Psychological factors affect the movement of people in the competitive or panic mode of evacuation, in which the density of pedestrians is relatively large and the distance among them is small. In this paper, a crowd is divided into groups according to their social relations to simulate the actual movement of crowd evacuation more realistically and increase the attractiveness of the group based on social force model. The force of group attraction is the synthesis of two forces; one is the attraction of the individuals generated by their social relations to gather, and the other is that of the group leader to the individuals within the group to ensure that the individuals follow the leader. The synthetic force determines the trajectory of individuals. The evacuation process is demonstrated using the improved social force model. In the improved social force model, the individuals with close social relations gradually present a closer and coordinated action while following the leader. In this paper, a grouping algorithm is proposed based on grid density and relationship via computer simulation to illustrate the features of the improved social force model.
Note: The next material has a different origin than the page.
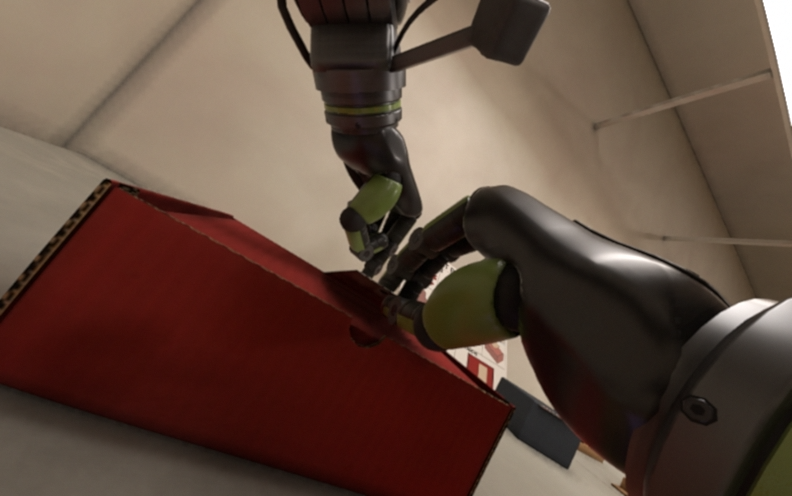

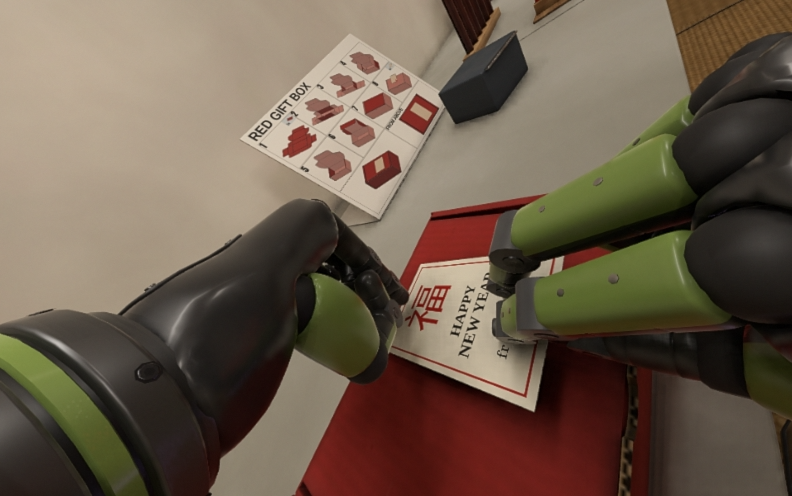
The definition of the parameters involved in the algorithm is given, and the effect of relational value on the grouping is tested. Reasonable numbers of grids and weights are selected. The effectiveness of the algorithm is shown through simulation experiments. A simulation platform is also established using the proposed grouping algorithm and the improved social force model for crowd evacuation simulation.

Suggested Citation

  • Li, Yan & Liu, Hong & Liu, Guang-peng & Li, Liang & Moore, Philip & Hu, Bin, 2017. "A grouping method based on grid density and relationship for crowd evacuation simulation," Physica A: Statistical Mechanics and its Applications, Elsevier, vol. 473(C), pages 319-336.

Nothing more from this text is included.